Думал он, естественно, в эти дни и о доме, о своих — о том, как им сейчас там без него, как они живут… Признаться, поведение Татьяны с тех пор, как он пришёл в себя и начал кое-что соображать, несколько озадачивало его. Она плакала, жалела его, ходила к нему чуть не каждый день, таскала ему всякую домашнюю еду, и, без сомнения, умри он тогда на операционном столе — она была бы конченый человек. Но в то же время обострённое страданиями ухо его, когда она говорила с ним, сидя обычно рядом с его кроватью, на колченогой больничной табуретке, нередко чувствовало в её голосе какую-то странную удовлетворённость, что-то вроде того, что вот, дескать, дождался, дорассуждался, наконец, — получил своё. Как-то раз даже, когда они по какому-то поводу вспомнили про ту его книгу, лежащую у него в столе, и он размечтался о том, как кто-нибудь из дочерей когда-нибудь, когда его уже не будет, всё-таки её издаст, она довольно резко оборвала его, стиснув ему плечо и придавив его к подушке:
— Лежи… Милосердие… Инструмент… Дурак ты… Блаженный дурак и таким и остался до седых волос… Пороть надо. Ноздри рвать! И ничем другим эту сволочь никогда ты не проймёшь…
Потом начались хождения следователя, адвокатов, родственников этих парней… Помнится, его с самого начала неприятно удивило то, что и следователя, и адвокатов больше всего интересовали не его рассказ об обстоятельствах дела и тем более не его оценка происшедшего, а такие вещи, как сколько бутылок было выставлено на стол на поминках, сколько их, гостей, было за столом и как долго они за ним сидели, где стоял доцент Старков и где стояли он и аспирант, когда подошёл этот мальчишка, была ли у Старкова трость в руках — а известно было, что он прихрамывал и обычно ходил с тростью, — или он оставил её тогда в квартире, и кто первый сдвинулся с места после удара — мальчишка или они, и близко ли они бежали от него, ворвавшись в подворотню, или он был всё-таки заметно впереди них…
В один из дней, отведённых для посещений, его навестила мать этого мальчишки — молодая ещё женщина лет тридцати с небольшим, худенькая, востроносая, вся какая-то забитая, в заштопанной кофте и с давно, видимо, немытой головой. Она пристроила на тумбочке у его изголовья какой-то целлофановый кулёчек и уселась на табуретку у него в ногах, сложив руки в коленях и уставившись глазами в пол.
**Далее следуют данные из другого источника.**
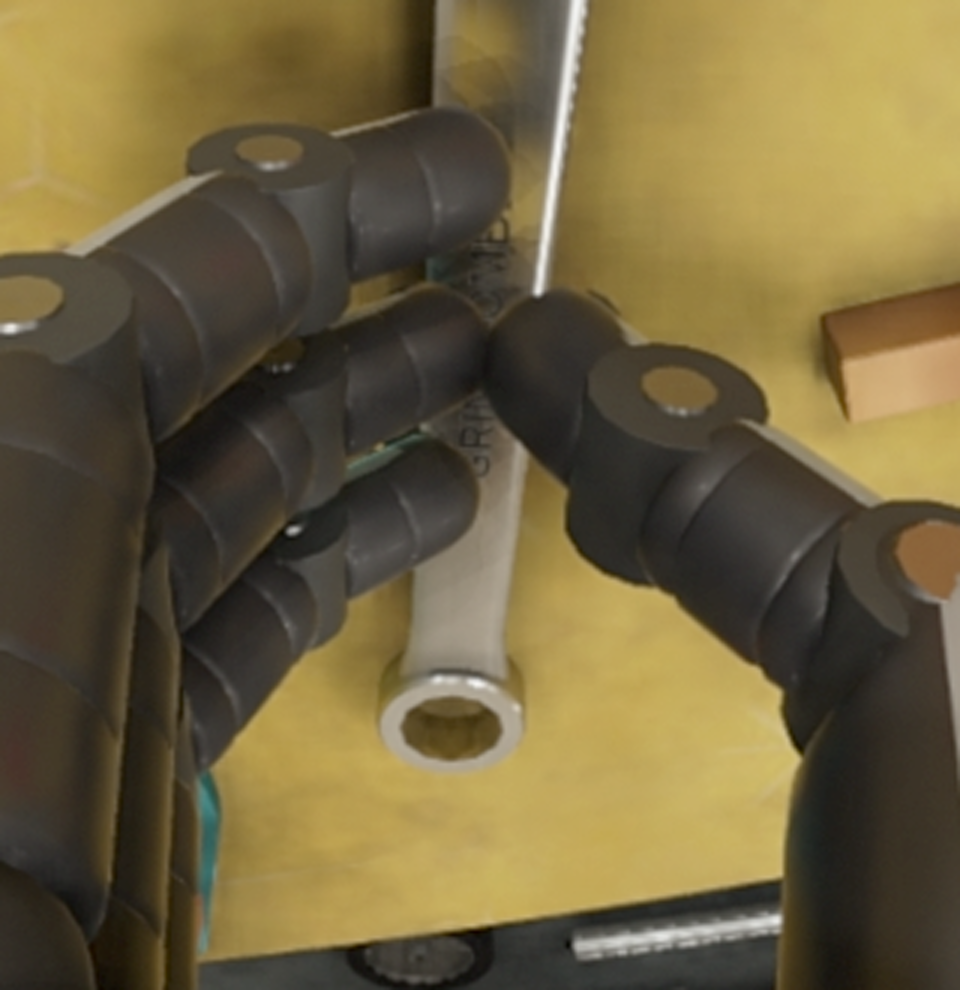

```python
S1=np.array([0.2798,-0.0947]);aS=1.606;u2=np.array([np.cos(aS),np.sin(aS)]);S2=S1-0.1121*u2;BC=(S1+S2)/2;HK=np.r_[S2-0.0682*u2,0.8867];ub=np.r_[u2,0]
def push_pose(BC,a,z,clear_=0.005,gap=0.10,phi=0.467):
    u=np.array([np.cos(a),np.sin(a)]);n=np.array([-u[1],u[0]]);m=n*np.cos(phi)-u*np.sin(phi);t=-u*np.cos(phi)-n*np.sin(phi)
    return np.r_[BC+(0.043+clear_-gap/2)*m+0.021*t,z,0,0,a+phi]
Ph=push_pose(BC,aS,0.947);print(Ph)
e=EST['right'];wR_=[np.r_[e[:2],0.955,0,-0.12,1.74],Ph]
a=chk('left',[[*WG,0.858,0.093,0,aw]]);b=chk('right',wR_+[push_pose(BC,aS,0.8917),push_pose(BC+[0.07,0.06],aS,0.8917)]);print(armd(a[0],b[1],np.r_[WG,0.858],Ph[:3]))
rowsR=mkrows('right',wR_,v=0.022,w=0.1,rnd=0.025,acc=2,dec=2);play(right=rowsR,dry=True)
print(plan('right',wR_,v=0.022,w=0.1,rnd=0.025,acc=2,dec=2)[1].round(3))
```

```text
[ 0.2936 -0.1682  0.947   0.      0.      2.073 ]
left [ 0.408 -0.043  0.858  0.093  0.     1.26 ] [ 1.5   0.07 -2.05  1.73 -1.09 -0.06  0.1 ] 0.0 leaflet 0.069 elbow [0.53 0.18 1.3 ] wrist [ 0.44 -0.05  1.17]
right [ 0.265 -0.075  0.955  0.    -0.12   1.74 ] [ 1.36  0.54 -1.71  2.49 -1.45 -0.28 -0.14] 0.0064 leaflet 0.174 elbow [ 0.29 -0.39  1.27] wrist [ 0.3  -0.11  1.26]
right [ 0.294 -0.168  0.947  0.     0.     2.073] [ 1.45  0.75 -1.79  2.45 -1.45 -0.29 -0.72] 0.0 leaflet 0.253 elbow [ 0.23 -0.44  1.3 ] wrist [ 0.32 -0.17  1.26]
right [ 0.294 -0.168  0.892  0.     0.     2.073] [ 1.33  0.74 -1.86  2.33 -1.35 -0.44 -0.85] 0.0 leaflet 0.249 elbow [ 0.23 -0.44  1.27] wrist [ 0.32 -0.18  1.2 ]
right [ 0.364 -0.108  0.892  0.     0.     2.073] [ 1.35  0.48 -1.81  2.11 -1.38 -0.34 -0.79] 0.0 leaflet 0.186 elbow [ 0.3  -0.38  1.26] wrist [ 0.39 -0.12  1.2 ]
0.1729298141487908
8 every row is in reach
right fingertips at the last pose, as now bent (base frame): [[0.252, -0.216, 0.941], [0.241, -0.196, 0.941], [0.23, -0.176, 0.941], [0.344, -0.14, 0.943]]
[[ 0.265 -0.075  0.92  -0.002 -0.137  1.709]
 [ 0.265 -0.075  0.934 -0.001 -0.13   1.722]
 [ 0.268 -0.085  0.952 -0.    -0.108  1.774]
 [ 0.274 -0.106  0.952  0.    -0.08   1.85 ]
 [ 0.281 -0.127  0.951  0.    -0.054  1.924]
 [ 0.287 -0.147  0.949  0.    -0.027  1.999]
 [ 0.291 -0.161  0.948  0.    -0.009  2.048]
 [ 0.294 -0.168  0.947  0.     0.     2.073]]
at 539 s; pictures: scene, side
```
Он молчал, она тоже, не очень, наверное, понимая сама, зачем она пришла и что в таких случаях полагается говорить.
— Простите его, — тихо, почти шёпотом выдохнула она наконец. — Он не злой…
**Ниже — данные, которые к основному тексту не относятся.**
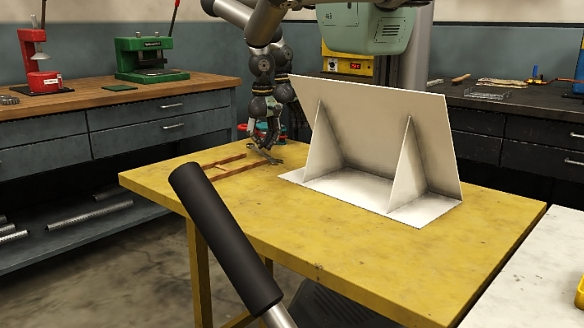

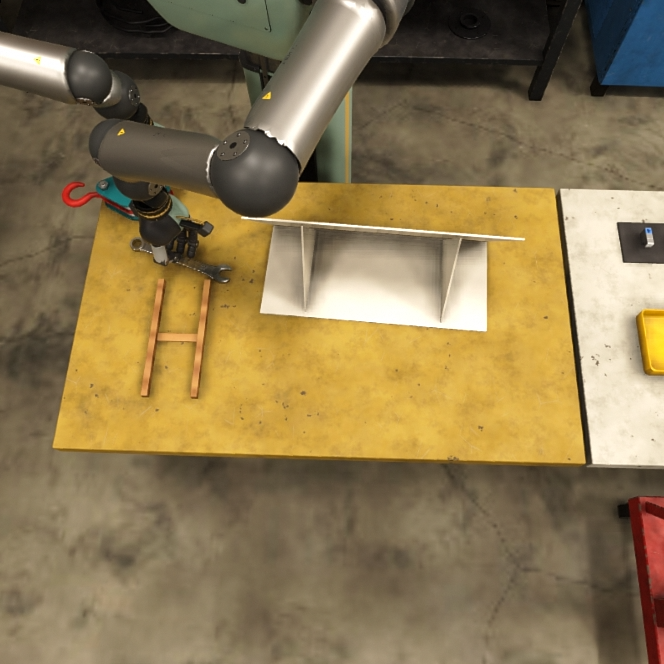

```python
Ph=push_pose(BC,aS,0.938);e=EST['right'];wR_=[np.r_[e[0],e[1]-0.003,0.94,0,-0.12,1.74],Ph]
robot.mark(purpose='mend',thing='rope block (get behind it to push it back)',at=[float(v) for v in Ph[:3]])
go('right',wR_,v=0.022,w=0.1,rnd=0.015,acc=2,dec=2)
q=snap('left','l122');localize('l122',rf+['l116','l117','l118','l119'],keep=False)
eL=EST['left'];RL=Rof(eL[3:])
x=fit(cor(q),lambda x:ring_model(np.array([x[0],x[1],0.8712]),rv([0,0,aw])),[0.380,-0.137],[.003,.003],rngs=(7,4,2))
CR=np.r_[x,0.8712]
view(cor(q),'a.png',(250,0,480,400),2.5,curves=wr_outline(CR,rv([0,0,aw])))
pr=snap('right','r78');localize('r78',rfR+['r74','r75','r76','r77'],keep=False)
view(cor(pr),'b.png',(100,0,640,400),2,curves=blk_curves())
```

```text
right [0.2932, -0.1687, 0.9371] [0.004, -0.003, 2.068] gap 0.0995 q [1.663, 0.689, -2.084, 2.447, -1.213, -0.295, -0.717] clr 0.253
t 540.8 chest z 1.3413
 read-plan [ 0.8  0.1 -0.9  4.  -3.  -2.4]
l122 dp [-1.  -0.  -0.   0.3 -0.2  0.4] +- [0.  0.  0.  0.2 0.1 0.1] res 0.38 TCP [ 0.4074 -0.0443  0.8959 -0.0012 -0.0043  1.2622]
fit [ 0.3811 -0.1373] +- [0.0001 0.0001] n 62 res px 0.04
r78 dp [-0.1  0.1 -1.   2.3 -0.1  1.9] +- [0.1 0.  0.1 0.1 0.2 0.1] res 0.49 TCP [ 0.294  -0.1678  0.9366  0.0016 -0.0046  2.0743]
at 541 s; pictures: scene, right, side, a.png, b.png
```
— Я-то прощу… Суд, наверное, не простит, — так же тихо ответил он.
— Он у меня один… И я одна… Отец с нами не живёт… Он раньше был хороший мальчик, ласковый… Соседи никогда не жаловались… Такое с ним в первый раз… Мне и на фабрике обещали, что больше меня теперь во вторую смену ставить не будут. Я теперь все вечера буду с ним…
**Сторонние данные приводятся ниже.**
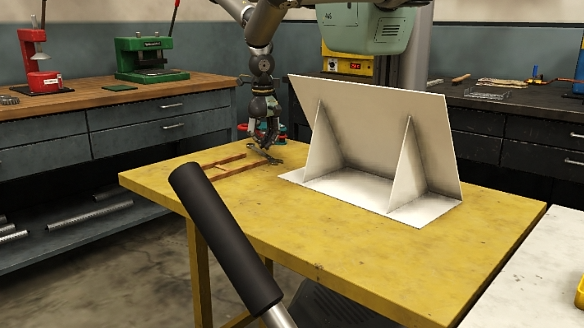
— Я понимаю… Только меня-то вы зря просите… Вам Алексея Николаевича Старкова просить надо… Он-то, говорят, теперь на один глаз почти ослеп… И суд просите… Но, боюсь, бесполезно.
— Адвокат говорит, есть надежда… Что, может, в колонию и не пошлют… Если докажут, что Алексей Николаевич хотел его побить…
В другой раз, когда он был не один, а с Татьяной, его навестила пара — родители, как он понял, главного из тех шестерых. В отличие от той женщины эти держались много увереннее — по ним уже с порога было видно, что эти-то двое знали, куда и зачем они пришли. Мать парня, судя по налитым, крепким щекам, по объёмистому бюсту и невероятной толщине икр, распиравших её высокие, до колен сапоги так, что они вот-вот должны были лопнуть по швам, по количеству колец на пальцах и высоте шиньона на крашеных и перекрашенных волосах, была явно из торгового мира и была, конечно, главная ударная сила в семье; отец же, худой, угрюмый и, по-видимому, пьющий человек (как выяснилось, мастер из автосервиса), держался всё время как бы за спиной у неё — тоже, несомненно, зная себе цену, но по долгому жизненному опыту предпочитая выставлять всегда вперёд её, а не себя. Войдя, она широко разложила на тумбочке и по подоконнику множество коробок и банок, тут же вызвала из коридора няню и, сунув ей в карман халата какую-то бумажку, послала её ещё за одним графином с водой — для букета цветов, который они принесли с собой, потом, обнаружив, что табуреток в палате на троих не хватает — палата была двухместная, сосед Горта, уже выздоравливающий, в это время где-то гулял, — сама вышла в коридор и притащила оттуда, грохнув им об порог, ещё один стул.